Ein Blick in die Kristallkugel
Zurück in die Zukunft
Dickhäuter
Rauchzeichen
Begehrte Friedhofsblumen
Grässlich schön
Waldweihnachten
Das Schwein
Ich Esel
Macht Schluss um 13 Uhr
Abtauchen
Kabellose Kackmaschine und WeiHei
Gelb ist das neue Grün
Sankt Hubertus und der Regenbogen
Erzählung
Jägersprache
Redewendungen
Portrait
© Martin Ebner
Ein treuer Begleiter durch dick und dünn
Sie sind kein Jäger, aber jemand, der Tiere gerne hat und sich für Geschichten rund um Menschen, (Wild-)Tiere und Jäger interessiert? Dann haben Sie genau das richtige Buch in der Hand. Reich bebildert, mit zahlreichen Kurzgeschichten zu all den kleineren und größeren „Tragödien“, die sich tagtäglich im Umfeld von Mensch und Tier abspielen. Und wenn Sie auch noch der Meinung sind, ihre Lachfalten im Gesicht sollten wieder einmal etwas aktiviert und trainiert werden, dann müssen Sie unbedingt weiterlesen.
Mögen Sie die Jagd und die Jäger? Hm, etwas skeptisch, aber grundsätzlich ja? Dann sind Sie in guter Gesellschaft mit der Mehrheit unserer Bevölkerung. Gemäß einer Umfrage des Deutschen Jagdverbandes sind rund 80 % der Deutschen davon überzeugt, dass die Jagd notwendig ist, um Wildbestände zu regulieren und Wildschäden in Feld und Wald vorzubeugen.

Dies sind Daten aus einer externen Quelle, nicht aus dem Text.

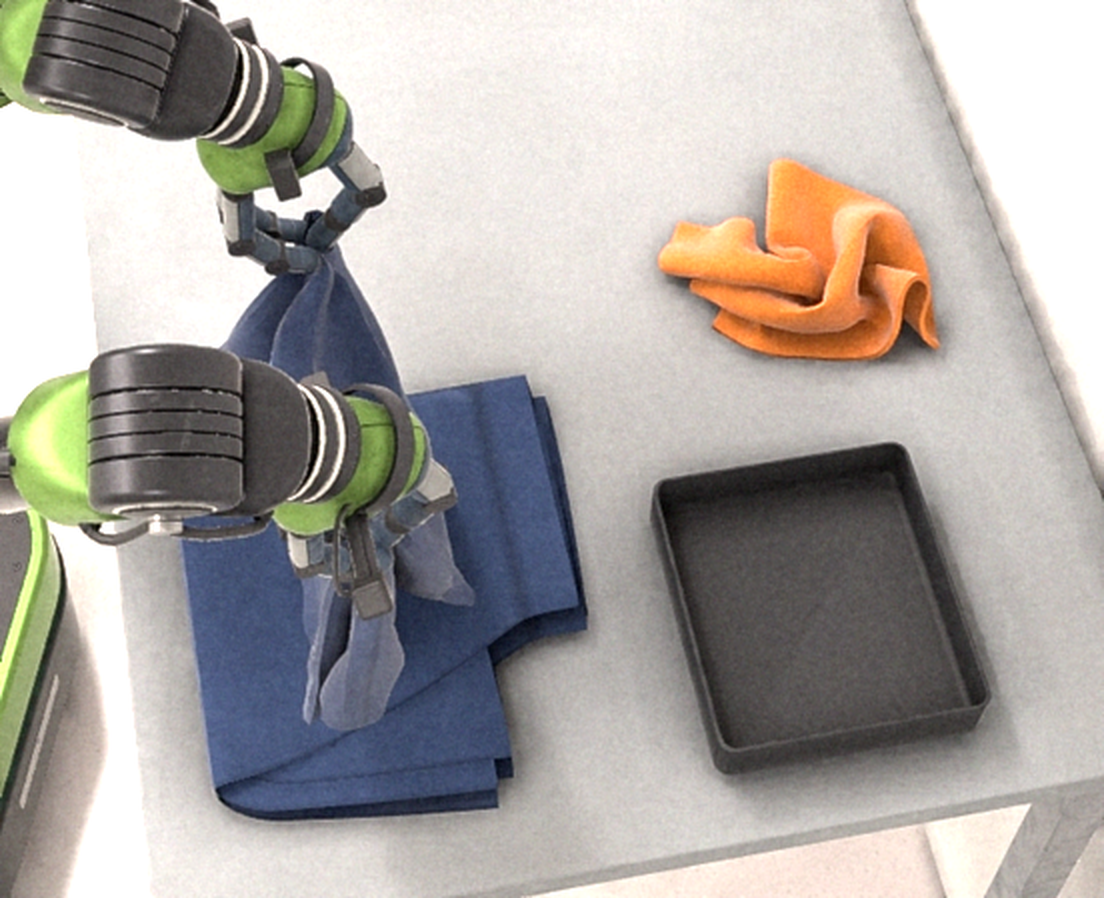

In der Schweiz und Österreich liegen die Werte ähnlich hoch. Und wenn Sie jetzt denken, eigentlich weiß ich gar nicht genau, was Jägerinnen und Jäger so machen, dann ist das nicht erstaunlich. Denn etwa zwei Drittel der Bevölkerung haben keinen Kontakt zu Jägern. Das ist nicht verwunderlich, da der Anteil der Weidfrauen und Weidmänner an der Gesamtbevölkerung nur etwa 0,45 % beträgt.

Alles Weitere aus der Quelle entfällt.